Motion sur la politique éducative du gouvernement
par l'Assemblée générale
samedi 19 mars 2016

L'Association des Professeurs de Lettres réunie en assemblée générale s'élève solennellement contre l'œuvre de démolition menée tous azimuts depuis plusieurs mois. Elle constate en effet la convergence de politiques conduites de manière autoritaire par le gouvernement qui se montre hermétiquement fermé à la concertation avec les associations comme aux objections des savants les plus éminents du pays, tient le Parlement à l'écart de décisions qui pourtant impliquent l'avenir de la nation et profère, à propos de la réforme du collège, les affirmations les plus éhontées devant l'opinion publique.

Ainsi, la réforme de l'évaluation, la mise en place des EPI et les nouveaux programmes scellent la suprématie de compétences transversales et comportementales sur les savoirs disciplinaires qui seuls peuvent élever les enfants confiés à ses écoles à la dignité de citoyens éclairés et qu'elle assujettit aux slogans de la bien-pensance officielle.

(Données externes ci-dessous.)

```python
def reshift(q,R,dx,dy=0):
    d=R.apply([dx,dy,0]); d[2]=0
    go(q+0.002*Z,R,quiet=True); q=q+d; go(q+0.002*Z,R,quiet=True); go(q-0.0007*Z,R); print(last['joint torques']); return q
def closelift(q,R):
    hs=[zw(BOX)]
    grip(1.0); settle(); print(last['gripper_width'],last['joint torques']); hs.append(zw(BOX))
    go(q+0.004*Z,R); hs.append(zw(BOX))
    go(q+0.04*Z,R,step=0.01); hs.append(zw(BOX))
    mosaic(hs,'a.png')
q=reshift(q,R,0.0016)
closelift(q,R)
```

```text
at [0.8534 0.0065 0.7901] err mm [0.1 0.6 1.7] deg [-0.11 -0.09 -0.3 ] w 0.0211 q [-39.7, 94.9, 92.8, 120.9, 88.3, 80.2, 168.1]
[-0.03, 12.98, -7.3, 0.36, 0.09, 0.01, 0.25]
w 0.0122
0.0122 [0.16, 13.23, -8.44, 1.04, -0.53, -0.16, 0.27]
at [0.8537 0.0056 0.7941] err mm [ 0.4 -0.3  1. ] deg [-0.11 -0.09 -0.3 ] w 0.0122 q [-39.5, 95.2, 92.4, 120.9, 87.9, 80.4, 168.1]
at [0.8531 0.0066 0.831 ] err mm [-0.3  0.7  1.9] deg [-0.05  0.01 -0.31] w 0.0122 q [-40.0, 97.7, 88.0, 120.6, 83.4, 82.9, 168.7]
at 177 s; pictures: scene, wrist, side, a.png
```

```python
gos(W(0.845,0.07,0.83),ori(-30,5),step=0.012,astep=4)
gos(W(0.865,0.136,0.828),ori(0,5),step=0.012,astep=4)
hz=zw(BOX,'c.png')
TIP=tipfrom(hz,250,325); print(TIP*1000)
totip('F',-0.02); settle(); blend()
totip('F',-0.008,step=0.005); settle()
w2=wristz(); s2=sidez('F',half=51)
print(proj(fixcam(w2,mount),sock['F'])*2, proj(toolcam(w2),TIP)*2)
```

Ainsi, l'éviction du latin et du grec hors de nos collèges est emblématique d'une volonté d'interrompre la transmission d'un patrimoine linguistique, littéraire, artistique, juridique rendu illisible par l'oblitération des références qui l'ont continûment irrigué.

Ainsi, la réforme du collège, en jetant 20% du temps scolaire en pâture aux conseils pédagogiques et à ceux qui, localement, les influencent, disloque l'éducation nationale et abolit l'égalité devant l'instruction.

Ainsi, en supprimant tous les dispositifs et tous les enseignements qui excèdent un socle commun sur lequel rien décidément ne doit reposer, le ministère fabrique une école de charité, une école pour pauvres, que les classes aisées et les classes moyennes vont fuir plus résolument encore.

L'Association des Professeurs de Lettres dénonce une politique d'abdication, qui soumet l'école de la République, c'est-à-dire la formation du citoyen, à la logique délétère de marchandisation prônée par les rapports de l'OCDE. À l'heure où devraient prévaloir la lutte contre l'obscurantisme et le rassemblement de tous les Français autour d'un patrimoine dont la portée est universelle, elle rappelle au gouvernement que « l'organisation de l'enseignement public gratuit et laïque à tous les degrés est un devoir de l'État » et qu'en France la nation est largement fille de ses lettres.